Refinancement plus compliqué que prévu pour Daniel Kretínský

Le groupe EPH, contrôlé par l'oligarque tchèque Daniel Kretínský et son partenaire commercial slovaque Patrik Tkác, vient de s'adresser au marché financier international pour la première fois en l'espace de onze ans. L'opération s'est déroulée à Londres, au début du mois de novembre, après une tentative infructueuse au cours des semaines précédentes. Les tensions au Moyen-Orient et le resserrement de la politique monétaire intervenu le 14 septembre expliquent en partie ce retard. Il s'agissait d'une émission d'obligations de premier rang d'une valeur de 500 millions d'euros et d'une maturité de cinq ans. À cette occasion, l'énergéticien tchèque EPH, la société de Daniel Kretínský, n'a recueilli que 850 millions d'euros de demande de titres, alors qu'il en espérait bien plus. Dans ces conditions, le spread final de ce refinancement s'est établi à 350 points de base.
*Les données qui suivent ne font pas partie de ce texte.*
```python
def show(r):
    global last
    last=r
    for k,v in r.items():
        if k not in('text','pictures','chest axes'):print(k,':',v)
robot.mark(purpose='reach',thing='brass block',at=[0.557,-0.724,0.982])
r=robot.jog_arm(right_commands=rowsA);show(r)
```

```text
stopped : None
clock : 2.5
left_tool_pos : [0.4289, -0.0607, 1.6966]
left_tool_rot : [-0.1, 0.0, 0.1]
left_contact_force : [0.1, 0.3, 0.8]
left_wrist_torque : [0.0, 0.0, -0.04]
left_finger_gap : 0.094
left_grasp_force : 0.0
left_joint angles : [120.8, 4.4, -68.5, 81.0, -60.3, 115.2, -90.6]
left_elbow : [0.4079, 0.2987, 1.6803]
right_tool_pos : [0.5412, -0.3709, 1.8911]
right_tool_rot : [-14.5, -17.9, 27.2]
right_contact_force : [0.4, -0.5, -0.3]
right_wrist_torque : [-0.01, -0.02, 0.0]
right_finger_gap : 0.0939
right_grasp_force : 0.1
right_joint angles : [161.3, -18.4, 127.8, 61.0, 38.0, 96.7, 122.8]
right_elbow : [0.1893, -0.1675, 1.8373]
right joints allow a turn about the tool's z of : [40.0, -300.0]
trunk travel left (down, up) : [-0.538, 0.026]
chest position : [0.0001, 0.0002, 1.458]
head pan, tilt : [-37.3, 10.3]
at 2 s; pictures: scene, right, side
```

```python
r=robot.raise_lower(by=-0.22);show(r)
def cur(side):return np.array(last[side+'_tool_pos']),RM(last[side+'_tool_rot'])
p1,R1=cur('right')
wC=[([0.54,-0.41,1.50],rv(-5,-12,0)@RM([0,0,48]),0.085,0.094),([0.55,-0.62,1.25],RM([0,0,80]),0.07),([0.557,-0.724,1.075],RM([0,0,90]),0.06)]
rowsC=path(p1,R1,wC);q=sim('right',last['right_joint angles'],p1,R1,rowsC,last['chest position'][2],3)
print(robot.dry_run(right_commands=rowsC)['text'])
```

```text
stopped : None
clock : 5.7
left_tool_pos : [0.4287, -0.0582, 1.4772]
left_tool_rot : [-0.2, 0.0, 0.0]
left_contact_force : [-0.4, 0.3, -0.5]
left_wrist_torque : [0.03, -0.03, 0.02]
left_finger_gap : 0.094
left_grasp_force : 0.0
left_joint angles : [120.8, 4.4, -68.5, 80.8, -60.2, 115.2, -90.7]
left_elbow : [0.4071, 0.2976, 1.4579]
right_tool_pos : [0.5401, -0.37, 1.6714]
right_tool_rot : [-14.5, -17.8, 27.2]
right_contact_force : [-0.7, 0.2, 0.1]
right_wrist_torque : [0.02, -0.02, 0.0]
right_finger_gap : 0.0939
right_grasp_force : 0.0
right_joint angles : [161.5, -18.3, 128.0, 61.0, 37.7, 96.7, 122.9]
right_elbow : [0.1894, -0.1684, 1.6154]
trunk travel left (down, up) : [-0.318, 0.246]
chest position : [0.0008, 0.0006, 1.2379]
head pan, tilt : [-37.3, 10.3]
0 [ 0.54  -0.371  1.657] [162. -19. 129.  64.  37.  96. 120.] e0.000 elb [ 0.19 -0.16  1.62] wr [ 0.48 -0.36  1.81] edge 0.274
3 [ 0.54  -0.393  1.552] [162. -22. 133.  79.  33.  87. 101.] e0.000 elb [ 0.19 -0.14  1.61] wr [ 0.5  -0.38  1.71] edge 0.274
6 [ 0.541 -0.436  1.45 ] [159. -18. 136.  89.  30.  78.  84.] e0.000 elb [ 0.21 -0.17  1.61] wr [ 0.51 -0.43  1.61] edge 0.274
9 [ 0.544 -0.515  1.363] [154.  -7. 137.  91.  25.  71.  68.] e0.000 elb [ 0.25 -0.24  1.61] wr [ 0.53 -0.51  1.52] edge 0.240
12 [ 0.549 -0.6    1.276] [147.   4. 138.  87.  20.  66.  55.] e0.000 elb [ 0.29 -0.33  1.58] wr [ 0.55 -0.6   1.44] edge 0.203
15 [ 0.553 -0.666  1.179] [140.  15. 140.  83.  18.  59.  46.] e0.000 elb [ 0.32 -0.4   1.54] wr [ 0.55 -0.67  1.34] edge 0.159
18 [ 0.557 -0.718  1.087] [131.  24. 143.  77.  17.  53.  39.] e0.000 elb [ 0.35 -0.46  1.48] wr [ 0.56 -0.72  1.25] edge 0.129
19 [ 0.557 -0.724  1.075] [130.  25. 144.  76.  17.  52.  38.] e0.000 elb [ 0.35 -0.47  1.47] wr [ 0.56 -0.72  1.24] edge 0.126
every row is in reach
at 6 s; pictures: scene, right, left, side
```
Il faut dire qu'à cette occasion, Fitch Ratings a attribué à EPH la note BBB-. L'agence de notations a notamment estimé qu'il existait un risque de « personne-clé » lié au propriétaire final du groupe (i.e. Daniel Kretínský), qui pèse sur sa capacité d'endettement. La mauvaise image du groupe en matière de respect des normes ESG, du fait de son utilisation importante du charbon pour produire de l'électricité, a pu aussi réfréner l'appétit de certains investisseurs. Rappelons qu'à lui tout seul il rejette autant de CO2 dans l'air qu'un pays comme la Finlande. À ce jour, le passif net d'EPH s'élève à 5,1 milliards d'euros. Au cours des deux dernières années, le groupe s'est lancé dans une frénésie.